Прямо рядом с остановкой кэба увидела вывеску постоялого двора — «Mackworth Arms». Внутри оказалось на удивление чисто и уютно, хотя посетителей, несмотря на поздний час, было много. Люди входили и выходили, колокольчик у двери не замолкал. Пахло мясными лавками, как на Скиннер-стрит. Портье объяснил, что рядом, на улице Святой Марии, располагался мясной рынок и этот постоялый двор предназначался в основном для торговцев. Я попросила комнату наверху — мне сразу дали ключи и предложили выпить чаю, только поинтересовались, где мой багаж. Узнав, что его нет, портье — или хозяин? — посмотрел на меня как-то жалостливо и любезно предложил, чтобы служанка через какое-то время зашла расстелить постель и погасить свечи.
— Нет, благодарю, я все сделаю сама.
Комната была небольшой, но уютной. Веселые сатиновые занавески в цветочек. Пышная перина, покрытая видавшим виды, но тщательно отстиранным жаккардовым покрывалом. Большое потертое кресло, шкаф, стул и маленький столик. Письмо — я должна написать письмо. Так, как хочу я сама, не оглядываясь на отца или мачеху, не думая о том, что скажут Мэри и Шелли. Я точно знала, что, погоревав немного, они быстро забудут меня. И никакой памяти — не то что о маме. Так, прочерк, пустая жизнь. И никто никогда не узнает о том, что я пережила. Как было больно. А вот сейчас — нет. Я вырвалась на свободу, я сама принимаю решение — и оно не под силу тебе, Мэри, хотя в тебе и нет «рабского начала». Хочу ли я отомстить им? Нет, упаси боже. Я просто больше не вижу смысла. И нет сил. И ни одного человека рядом, которому до меня есть дело. А они?.. Пусть живут и будут благополучны.

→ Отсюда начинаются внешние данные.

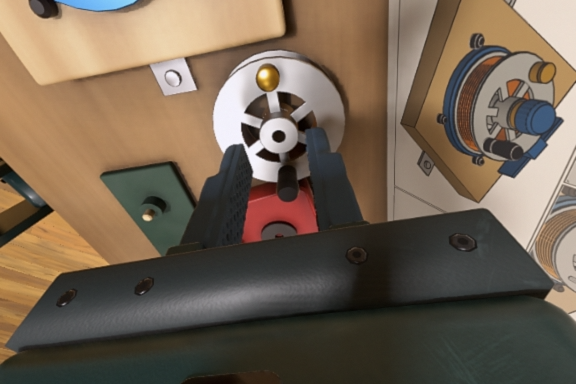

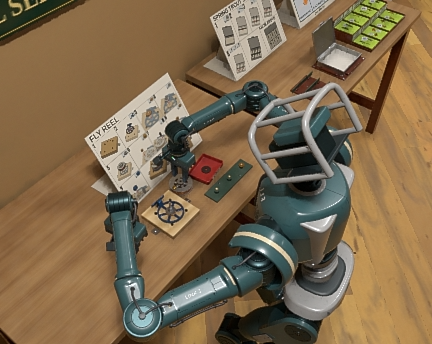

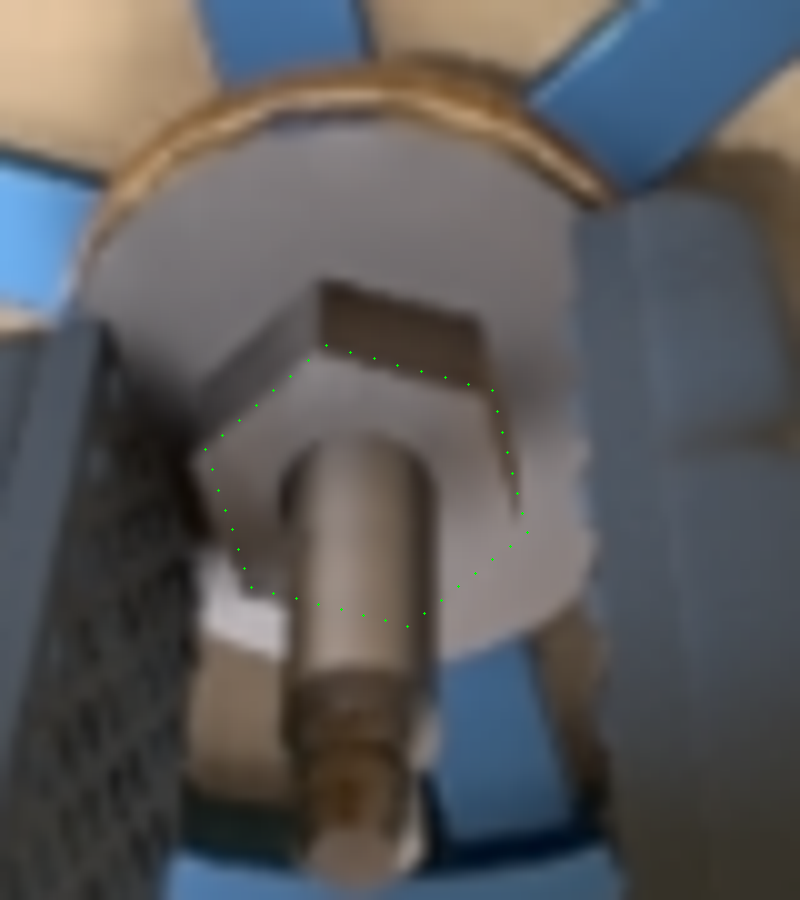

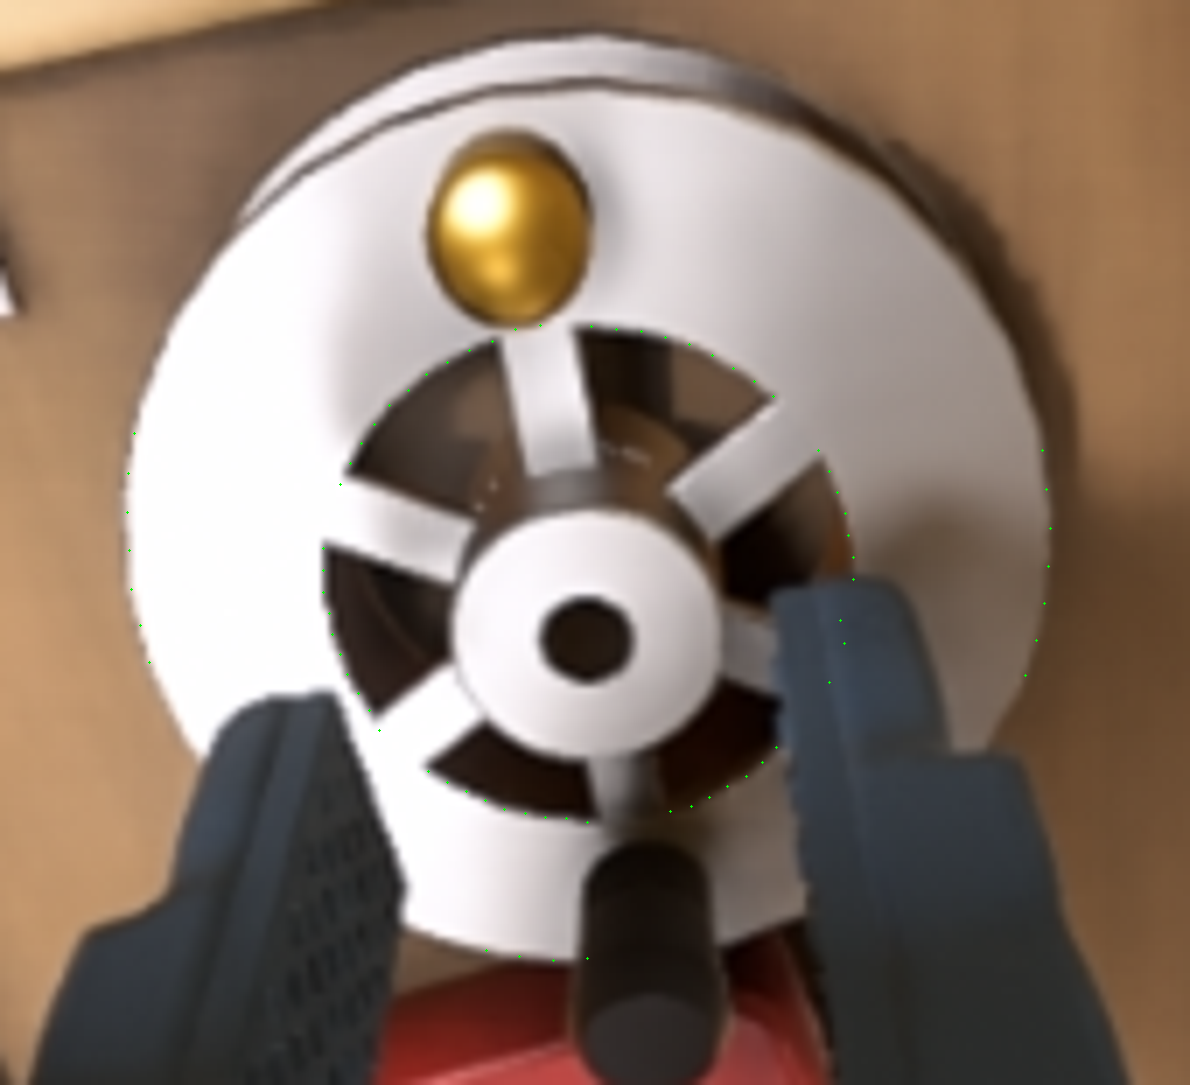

Я сняла шляпку и ротонду, не торопясь разместила их в шкафу и села к столу. Бумага и чернила были на месте — мне повезло, гостиница оказалась хорошей.
Я давно уже решила для себя, что лучшее, что я могу сделать, — это положить конец существованию той, чье рождение было неудачным и чья жизнь принесла много неприятностей тем, кто в ущерб собственному благополучию заботился о ней. Возможно, известие о моей смерти причинит вам боль, но скоро вы счастливо забудете о том, что подобное создание вообще жило на земле.
Post scriptum
На следующее утро служанка, не достучавшись до постоялицы, робко заглянула в комнату. Дверь была не заперта. Молодая девушка лежала на кровати полностью и весьма нарядно, как показалось служанке, одетой: пышная юбка в белую и голубую полоску, белый корсаж и ожерелье с крупными темными бусинами на шее. Свечи были почти целые, повсюду идеальный порядок. На столе лежали изящные дамские золотые часы и записка.
— Прошу прощения, мисс, вы спите? Уже полдень, пора завтракать.
Присмотревшись повнимательнее, служанка закричала и опрометью бросилась вниз по лестнице. Уже через час в комнату входил срочно вызванный хозяином гостиницы коронер Джон Чарльз Коллинз.
Начиналась последняя — едва ли не самая трагическая — глава пребывания Фанни Имлей, вернее теперь уже ее тела, на этой земле. Кстати говоря, в тот же день, 10 октября к вечеру, хозяин гостиницы настоял, чтобы оно было удалено из его заведения и перенесено в работный дом, располагавшийся в неповрежденной части того самого старинного замка, о котором вспоминала Фанни.